Help appears to be on the way.

Alex Caruso emerged Monday from the league’s health and safety protocols for COVID-19, and Donovan said Caruso might be ready to play Wednesday against the Cleveland Cavaliers.

“The bigger issue … is what are his minutes going to look like when he comes back,” Donovan said. “He’s really been out since Dec. 4.”

A hamstring injury followed by a foot injury and then the COVID-19 protocols have sidelined Caruso for six weeks, and the Bulls defense has suffered accordingly. Forward Javonte Green, out with a groin injury, is practicing but not ready to return, Donovan said.

So Donovan inserted White, Ayo Dosunmu and Alfonzo McKinnie into the starting lineup with Hill — the former Illinois star who reportedly signed a two-way contract — Bradley, Troy Brown Jr. and Matt Thomas as his main reserves.

Without their starting guards and primary distributors, and with Vučević struggling from the outset, the Bulls offense was in stop-and-start mode. They committed eight turnovers in the first 9½ minutes, and outside of White, the other four starters shot a combined 1-for-9 from the field.

The Bulls managed to stay in the game with some solid defense early on and were tied at 20 at the end of the first quarter. But the Grizzlies pulled away with a 21-6 run to start the second. TNT analyst Stan Van Gundy soon called out Vučević, saying the Bulls have “got to get more” out of their veteran center in a favorable matchup against Steven Adams.

The Grizzlies ended the half with an uncontested dunk by Brandon Clarke at the buzzer as Vučević looked on, giving them a 58-47 lead. Vučević was scoreless at halftime and didn’t hit his first shot until 3½ minutes into the third quarter. Donovan sat him in the fourth, and he finished with seven points on 2-for-13 shooting.

“Everybody is not perfect,” White said. “Vooch is an All-Star. But everybody struggles from time to time. For me, all the shots Vooch took today in this game, if he takes the same ones he’ll knock them down, I guarantee you. We have the utmost faith in Vooch.”
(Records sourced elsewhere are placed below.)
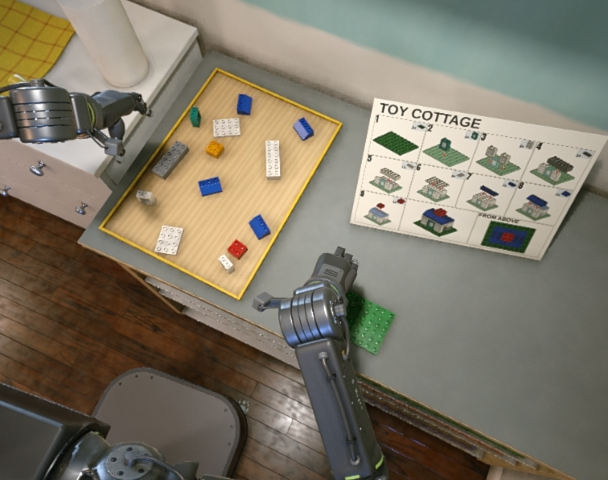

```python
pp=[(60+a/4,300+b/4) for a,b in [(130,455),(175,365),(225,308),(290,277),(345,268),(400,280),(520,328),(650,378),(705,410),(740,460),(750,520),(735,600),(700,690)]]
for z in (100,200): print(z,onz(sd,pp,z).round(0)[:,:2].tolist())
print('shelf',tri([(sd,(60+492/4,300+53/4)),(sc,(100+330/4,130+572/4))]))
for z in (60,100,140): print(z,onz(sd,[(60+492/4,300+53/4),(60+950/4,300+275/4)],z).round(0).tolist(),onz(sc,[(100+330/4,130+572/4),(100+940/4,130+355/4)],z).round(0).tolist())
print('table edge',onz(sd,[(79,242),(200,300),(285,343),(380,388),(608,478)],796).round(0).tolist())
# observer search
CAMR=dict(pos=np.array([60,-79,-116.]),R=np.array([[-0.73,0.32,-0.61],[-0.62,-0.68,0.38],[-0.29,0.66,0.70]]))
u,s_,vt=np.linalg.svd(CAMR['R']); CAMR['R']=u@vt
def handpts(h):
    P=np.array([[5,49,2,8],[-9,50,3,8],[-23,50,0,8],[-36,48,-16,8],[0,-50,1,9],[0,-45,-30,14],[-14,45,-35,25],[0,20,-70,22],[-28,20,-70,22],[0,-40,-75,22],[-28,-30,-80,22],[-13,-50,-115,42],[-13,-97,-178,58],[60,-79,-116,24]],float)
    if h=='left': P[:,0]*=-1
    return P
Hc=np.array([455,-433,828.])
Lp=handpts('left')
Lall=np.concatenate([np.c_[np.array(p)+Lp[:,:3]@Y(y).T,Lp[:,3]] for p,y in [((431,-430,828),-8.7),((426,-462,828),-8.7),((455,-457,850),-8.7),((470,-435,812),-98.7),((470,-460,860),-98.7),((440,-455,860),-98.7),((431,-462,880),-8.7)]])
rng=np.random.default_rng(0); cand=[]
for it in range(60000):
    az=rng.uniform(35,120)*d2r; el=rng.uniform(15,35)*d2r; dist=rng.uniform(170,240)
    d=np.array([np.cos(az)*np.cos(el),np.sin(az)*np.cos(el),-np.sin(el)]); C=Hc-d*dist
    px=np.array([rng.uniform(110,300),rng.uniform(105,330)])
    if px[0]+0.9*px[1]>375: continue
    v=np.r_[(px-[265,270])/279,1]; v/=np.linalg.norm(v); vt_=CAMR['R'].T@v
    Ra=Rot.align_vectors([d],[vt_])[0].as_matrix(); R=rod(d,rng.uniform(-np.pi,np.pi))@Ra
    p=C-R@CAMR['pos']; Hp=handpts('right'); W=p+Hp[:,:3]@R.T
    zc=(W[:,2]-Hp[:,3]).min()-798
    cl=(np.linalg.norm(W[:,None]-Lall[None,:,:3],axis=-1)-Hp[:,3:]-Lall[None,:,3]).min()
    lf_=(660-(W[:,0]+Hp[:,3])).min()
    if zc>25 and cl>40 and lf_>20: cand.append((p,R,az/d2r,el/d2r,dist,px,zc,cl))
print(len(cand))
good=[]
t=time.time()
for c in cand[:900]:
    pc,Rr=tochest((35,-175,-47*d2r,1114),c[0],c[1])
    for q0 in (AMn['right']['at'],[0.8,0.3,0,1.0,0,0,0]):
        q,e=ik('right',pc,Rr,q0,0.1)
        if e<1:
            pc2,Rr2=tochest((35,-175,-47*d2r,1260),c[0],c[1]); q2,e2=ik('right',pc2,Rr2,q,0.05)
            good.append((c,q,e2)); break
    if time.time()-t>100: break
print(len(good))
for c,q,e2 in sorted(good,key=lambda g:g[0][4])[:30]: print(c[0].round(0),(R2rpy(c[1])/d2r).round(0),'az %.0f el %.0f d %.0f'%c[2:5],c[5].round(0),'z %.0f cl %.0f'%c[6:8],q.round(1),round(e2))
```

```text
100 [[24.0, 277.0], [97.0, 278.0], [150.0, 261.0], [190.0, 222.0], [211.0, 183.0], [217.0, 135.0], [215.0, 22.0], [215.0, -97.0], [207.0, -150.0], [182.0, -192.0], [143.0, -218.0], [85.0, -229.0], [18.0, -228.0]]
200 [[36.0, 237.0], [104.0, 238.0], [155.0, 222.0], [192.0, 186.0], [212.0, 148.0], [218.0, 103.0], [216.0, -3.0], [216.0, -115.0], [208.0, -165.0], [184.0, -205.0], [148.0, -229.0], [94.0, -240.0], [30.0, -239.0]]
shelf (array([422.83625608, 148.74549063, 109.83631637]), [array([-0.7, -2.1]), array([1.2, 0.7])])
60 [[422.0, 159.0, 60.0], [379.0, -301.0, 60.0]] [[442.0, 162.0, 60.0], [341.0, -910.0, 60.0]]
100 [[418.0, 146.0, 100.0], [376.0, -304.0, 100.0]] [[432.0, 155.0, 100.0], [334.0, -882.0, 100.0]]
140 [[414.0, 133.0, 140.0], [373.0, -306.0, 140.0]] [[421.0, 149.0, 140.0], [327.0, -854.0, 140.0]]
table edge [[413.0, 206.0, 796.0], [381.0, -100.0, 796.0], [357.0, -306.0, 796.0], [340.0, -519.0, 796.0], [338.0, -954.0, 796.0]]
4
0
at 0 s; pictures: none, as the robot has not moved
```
The outcome was decided by the time Bradley and Morant got into a skirmish with 5½ minutes remaining after Bradley fouled Morant on a drive by sticking his leg out. After some jawing and jersey clutching, order was quickly restored when Adams physically removed Bradley from the vicinity of Morant by lifting him like a beer keg.

The Bulls had been manhandled all week, but never quite as literally as that moment.

After a day off Tuesday, the Bulls will be back home at the United Center on Wednesday to face the Cavaliers before Friday’s first meeting of the season with the defending champion Bucks in Milwaukee. The Bulls knew the skeptics would multiply after the back-to-back blowout losses at home to the Nets and Warriors.

Sure enough, ESPN studio analyst Jalen Rose declared after the Warriors game that the first-place Bulls were good enough for only a fifth seed in the Eastern Conference. It will be up to DeRozan and Vučević to right the ship as they await LaVine’s return.

When the Bulls started getting their first real taste of national exposure last week, DeRozan said: “You do your job right, you get a raise.”

They got their raise.

Now they have to prove they deserved one.